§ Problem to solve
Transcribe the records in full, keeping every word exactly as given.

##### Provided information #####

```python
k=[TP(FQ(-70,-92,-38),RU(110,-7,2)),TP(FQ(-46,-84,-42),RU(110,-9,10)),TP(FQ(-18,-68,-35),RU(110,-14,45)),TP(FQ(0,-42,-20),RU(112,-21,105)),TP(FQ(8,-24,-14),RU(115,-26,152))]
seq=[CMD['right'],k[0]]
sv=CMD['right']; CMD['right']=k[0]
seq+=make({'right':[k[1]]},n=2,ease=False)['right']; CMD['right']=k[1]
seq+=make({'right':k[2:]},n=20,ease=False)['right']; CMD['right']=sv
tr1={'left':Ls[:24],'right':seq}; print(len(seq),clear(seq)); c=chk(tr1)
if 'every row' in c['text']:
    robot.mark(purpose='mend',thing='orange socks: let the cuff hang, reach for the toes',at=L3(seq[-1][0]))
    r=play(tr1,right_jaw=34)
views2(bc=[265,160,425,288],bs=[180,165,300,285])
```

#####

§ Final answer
```python
k=[TP(FQ(-70,-92,-38),RU(110,-7,2)),TP(FQ(-46,-84,-42),RU(110,-9,10)),TP(FQ(-18,-68,-35),RU(110,-14,45)),TP(FQ(0,-42,-20),RU(112,-21,105)),TP(FQ(8,-24,-14),RU(115,-26,152))]
seq=[CMD['right'],k[0]]
sv=CMD['right']; CMD['right']=k[0]
seq+=make({'right':[k[1]]},n=2,ease=False)['right']; CMD['right']=k[1]
seq+=make({'right':k[2:]},n=20,ease=False)['right']; CMD['right']=sv
tr1={'left':Ls[:24],'right':seq}; print(len(seq),clear(seq)); c=chk(tr1)
if 'every row' in c['text']:
    robot.mark(purpose='mend',thing='orange socks: let the cuff hang, reach for the toes',at=L3(seq[-1][0]))
    r=play(tr1,right_jaw=34)
views2(bc=[265,160,425,288],bs=[180,165,300,285])
```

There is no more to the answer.